Юзеф Крашевский - Остап Бондарчук
В таком положении она провела несколько дней. Молчание прерывалось только громким плачем и смехом. Ночи она проводила в беспамятстве. Она не могла видеть Марину, которая, впрочем, скрытно всегда была при ней. Остап также не отходил от ее дверей.
Бедный Стася не в состоянии был понять ни своего несчастья, ни страдания матери, он плакал, глядя на ее слезы, бросался к ней, прося ее быть веселой.
После такого сильного припадка наступил совершенный упадок сил. Лекарства не помогали.
Всего ужаснее были ночи. В бреду Михалина кричала:
— Что вы держите меня здесь? Пустите меня, я пойду и умру! Он возьмет Стасю, он воспитает его, я не нужна. Он заменит ему отца. Я знаю, он любит меня, как прежде любил, для меня не покинет сироту. На что мне жизнь? Он отрекся от света, между мной и собой поставил женщину, он женат, он нарочно женился.
И потом начинала снова смеяться тем ужасным смехом, который леденил кровь в жилах даже равнодушных людей.
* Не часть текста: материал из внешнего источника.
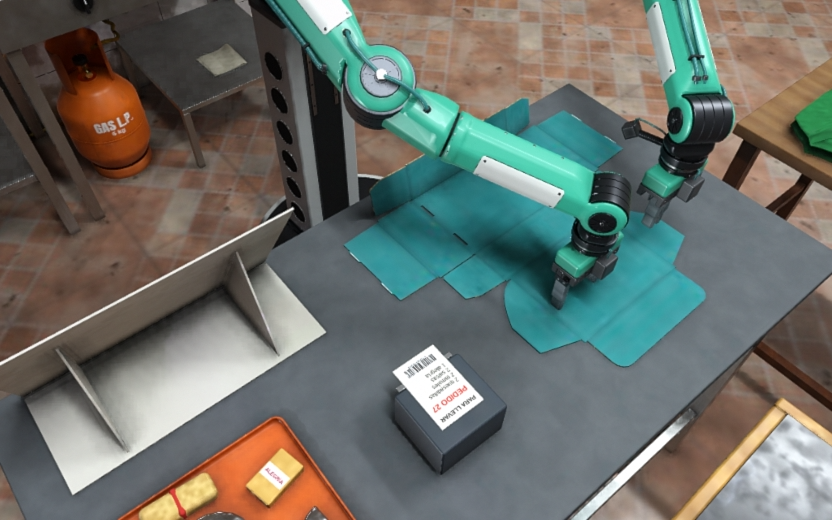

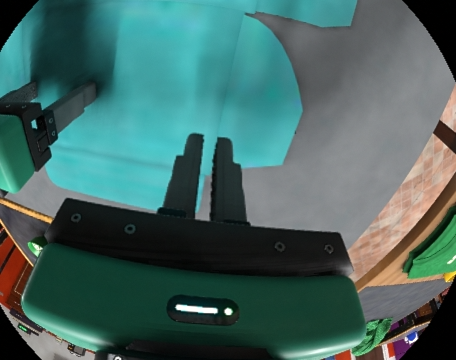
Марина из отрывистых выражений все узнала. Черные глаза ее наполнились слезами, лоб нахмурился. Она молча поглядела на Остапа, ушла из спальни Михалины, заперлась в своей комнате, уселась на пол, покрыла голову фартуком и горько плакала, придумывая, что с собою делать.
Остап не оставлял графини и не имел времени подумать о Марине.
Старого Кузьмы не было, никто не приходил утешить удрученную скорбью крестьянку.
— Пойду я на наш хутор, — подумала она. — Буду ждать его, буду надеяться, а если не дождусь, по крайней мере, жизнь пройдет в этой надежде. Мне надобно там остаться! Лучше издали надеяться, чем отчаиваться вблизи.
Хотела она вернуться домой, сил у нее хватало, но жаль было снова покинуть Остапа. Она знала, что он не любил ее, понимала, для чего на ней женился, а все чего-то еще ждала, на что-то надеялась.
Однажды рано утром она вышла из своей горенки, чтобы еще раз проститься с графиней, а потом уйти к своим.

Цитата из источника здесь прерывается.